Die E-Mail hat die Kommunikation extrem beschleunigt - doch das Medium ist auch ein Bremsklotz. Die elektronische Post zu sichten, Mails weiterzuleiten und nicht zuletzt Spam zu entfernen, vernichtet an jedem Bürotag im Durchschnitt 40 Minuten Arbeitszeit. Die Kommunikation von Angesicht zu Angesicht ist in vielen Fällen effizienter.

E-Mails halten Büroangestellte zunehmend von der Arbeit ab. Wie aus einer Befragung des britischen Henley Management College in Reading von 180 Führungskräften hervorgeht, sieht ein Großteil der Mitarbeiter in der Regel alle fünf Minuten nach, ob neue E-Mails eingegangen sind. Der Aufwand für die tägliche E-Mail-Kommunikation lässt sich hochrechnen: Demnach verbringen Angestellte im höheren Management im Schnitt drei hoch bezahlte Berufsjahre mit der Bearbeitung elektronischer Post.

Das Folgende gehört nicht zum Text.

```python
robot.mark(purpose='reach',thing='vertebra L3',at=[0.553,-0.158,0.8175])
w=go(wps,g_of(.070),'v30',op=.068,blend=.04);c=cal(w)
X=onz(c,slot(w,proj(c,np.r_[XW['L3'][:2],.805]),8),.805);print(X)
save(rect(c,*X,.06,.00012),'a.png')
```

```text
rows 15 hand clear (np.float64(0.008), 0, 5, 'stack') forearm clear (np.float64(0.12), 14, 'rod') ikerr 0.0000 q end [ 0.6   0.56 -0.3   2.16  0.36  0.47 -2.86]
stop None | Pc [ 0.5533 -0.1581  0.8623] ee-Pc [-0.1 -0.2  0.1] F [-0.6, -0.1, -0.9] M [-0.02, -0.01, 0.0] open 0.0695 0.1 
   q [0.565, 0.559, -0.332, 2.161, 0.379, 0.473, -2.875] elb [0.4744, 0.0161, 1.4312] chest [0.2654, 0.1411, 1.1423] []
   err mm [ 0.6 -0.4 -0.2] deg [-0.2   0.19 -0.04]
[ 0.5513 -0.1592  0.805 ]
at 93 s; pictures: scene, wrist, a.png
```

Dabei sind Unterbrechungen pures Gift für effizientes Arbeiten. In einem Experiment der Universität Cardiff brauchten die Versuchspersonen bei einer fünfsekündigen Unterbrechung durch E-Mails im Schnitt jedes Mal 64 Sekunden, um sich wieder auf den davor bearbeiteten Sachverhalt zu konzentrieren.

Für Teamarbeit nur bedingt geeignet

Experten sehen außerdem noch weitere Nachteile in der E-Mail-Kommunikation. So wirke sich alleiniger E-Mail-Kontakt vor allem in Teams negativ aus: Der elektronische Briefverkehr führe nicht selten zu einer Verschlechterung zwischenmenschlicher Beziehungen, meint Unternehmensberater Bernd Höhne von jobdot.de. Kommuniziert eine Gruppe per E-Mail, neige sie dazu, Diskussionen in die Länge zu ziehen und zuvor getroffene Entscheidungen zu verwässern. Persönliche Treffen sind meist zielführender.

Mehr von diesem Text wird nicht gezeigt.